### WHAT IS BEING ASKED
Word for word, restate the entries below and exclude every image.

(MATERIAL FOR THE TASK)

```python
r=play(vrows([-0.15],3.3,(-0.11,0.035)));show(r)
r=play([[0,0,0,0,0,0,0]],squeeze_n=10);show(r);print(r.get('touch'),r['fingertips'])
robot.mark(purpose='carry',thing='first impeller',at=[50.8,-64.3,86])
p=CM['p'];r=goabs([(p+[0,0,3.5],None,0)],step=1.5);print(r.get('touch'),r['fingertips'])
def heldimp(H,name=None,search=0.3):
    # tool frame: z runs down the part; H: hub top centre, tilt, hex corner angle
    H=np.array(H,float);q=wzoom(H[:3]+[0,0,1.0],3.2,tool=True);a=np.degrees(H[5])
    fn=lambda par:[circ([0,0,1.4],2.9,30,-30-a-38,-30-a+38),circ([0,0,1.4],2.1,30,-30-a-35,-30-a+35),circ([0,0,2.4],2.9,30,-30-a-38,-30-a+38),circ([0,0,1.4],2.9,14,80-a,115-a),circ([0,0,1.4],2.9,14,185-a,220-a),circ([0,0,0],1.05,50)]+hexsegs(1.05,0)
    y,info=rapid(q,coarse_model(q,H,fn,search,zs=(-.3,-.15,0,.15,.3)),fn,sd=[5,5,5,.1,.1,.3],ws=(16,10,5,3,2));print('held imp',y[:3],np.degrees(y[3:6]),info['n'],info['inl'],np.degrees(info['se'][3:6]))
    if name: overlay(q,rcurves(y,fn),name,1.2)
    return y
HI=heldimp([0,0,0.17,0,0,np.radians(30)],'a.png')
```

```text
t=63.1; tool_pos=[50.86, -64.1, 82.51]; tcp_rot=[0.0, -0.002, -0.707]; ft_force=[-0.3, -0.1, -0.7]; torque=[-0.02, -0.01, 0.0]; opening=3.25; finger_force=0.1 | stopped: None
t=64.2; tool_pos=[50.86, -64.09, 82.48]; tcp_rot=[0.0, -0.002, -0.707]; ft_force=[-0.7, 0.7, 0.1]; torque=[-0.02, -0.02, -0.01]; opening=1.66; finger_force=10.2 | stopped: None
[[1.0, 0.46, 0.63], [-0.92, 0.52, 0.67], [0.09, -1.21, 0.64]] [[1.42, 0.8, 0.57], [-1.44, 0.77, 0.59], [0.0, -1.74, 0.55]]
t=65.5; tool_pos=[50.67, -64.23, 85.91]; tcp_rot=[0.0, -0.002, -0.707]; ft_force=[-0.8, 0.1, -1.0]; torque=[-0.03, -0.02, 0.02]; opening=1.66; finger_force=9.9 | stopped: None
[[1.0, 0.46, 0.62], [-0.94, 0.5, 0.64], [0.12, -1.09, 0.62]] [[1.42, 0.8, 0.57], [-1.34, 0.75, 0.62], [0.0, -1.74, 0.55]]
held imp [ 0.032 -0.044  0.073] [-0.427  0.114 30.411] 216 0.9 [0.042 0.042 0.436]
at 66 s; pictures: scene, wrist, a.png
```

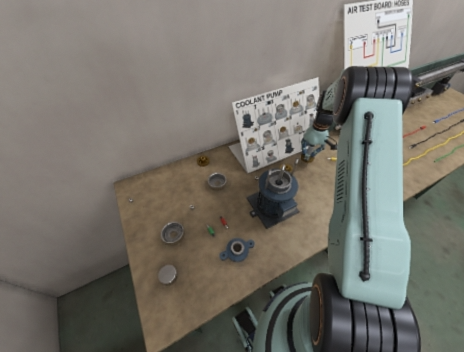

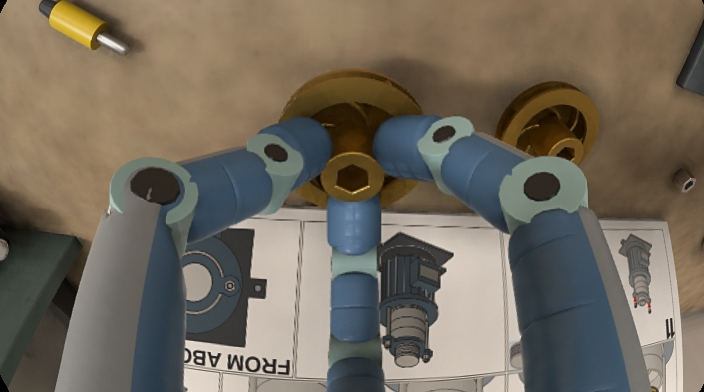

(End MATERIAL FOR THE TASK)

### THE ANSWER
```python
r=play(vrows([-0.15],3.3,(-0.11,0.035)));show(r)
r=play([[0,0,0,0,0,0,0]],squeeze_n=10);show(r);print(r.get('touch'),r['fingertips'])
robot.mark(purpose='carry',thing='first impeller',at=[50.8,-64.3,86])
p=CM['p'];r=goabs([(p+[0,0,3.5],None,0)],step=1.5);print(r.get('touch'),r['fingertips'])
def heldimp(H,name=None,search=0.3):
    # tool frame: z runs down the part; H: hub top centre, tilt, hex corner angle
    H=np.array(H,float);q=wzoom(H[:3]+[0,0,1.0],3.2,tool=True);a=np.degrees(H[5])
    fn=lambda par:[circ([0,0,1.4],2.9,30,-30-a-38,-30-a+38),circ([0,0,1.4],2.1,30,-30-a-35,-30-a+35),circ([0,0,2.4],2.9,30,-30-a-38,-30-a+38),circ([0,0,1.4],2.9,14,80-a,115-a),circ([0,0,1.4],2.9,14,185-a,220-a),circ([0,0,0],1.05,50)]+hexsegs(1.05,0)
    y,info=rapid(q,coarse_model(q,H,fn,search,zs=(-.3,-.15,0,.15,.3)),fn,sd=[5,5,5,.1,.1,.3],ws=(16,10,5,3,2));print('held imp',y[:3],np.degrees(y[3:6]),info['n'],info['inl'],np.degrees(info['se'][3:6]))
    if name: overlay(q,rcurves(y,fn),name,1.2)
    return y
HI=heldimp([0,0,0.17,0,0,np.radians(30)],'a.png')
```

```text
t=63.1; tool_pos=[50.86, -64.1, 82.51]; tcp_rot=[0.0, -0.002, -0.707]; ft_force=[-0.3, -0.1, -0.7]; torque=[-0.02, -0.01, 0.0]; opening=3.25; finger_force=0.1 | stopped: None
t=64.2; tool_pos=[50.86, -64.09, 82.48]; tcp_rot=[0.0, -0.002, -0.707]; ft_force=[-0.7, 0.7, 0.1]; torque=[-0.02, -0.02, -0.01]; opening=1.66; finger_force=10.2 | stopped: None
[[1.0, 0.46, 0.63], [-0.92, 0.52, 0.67], [0.09, -1.21, 0.64]] [[1.42, 0.8, 0.57], [-1.44, 0.77, 0.59], [0.0, -1.74, 0.55]]
t=65.5; tool_pos=[50.67, -64.23, 85.91]; tcp_rot=[0.0, -0.002, -0.707]; ft_force=[-0.8, 0.1, -1.0]; torque=[-0.03, -0.02, 0.02]; opening=1.66; finger_force=9.9 | stopped: None
[[1.0, 0.46, 0.62], [-0.94, 0.5, 0.64], [0.12, -1.09, 0.62]] [[1.42, 0.8, 0.57], [-1.34, 0.75, 0.62], [0.0, -1.74, 0.55]]
held imp [ 0.032 -0.044  0.073] [-0.427  0.114 30.411] 216 0.9 [0.042 0.042 0.436]
at 66 s; pictures: scene, wrist, a.png
```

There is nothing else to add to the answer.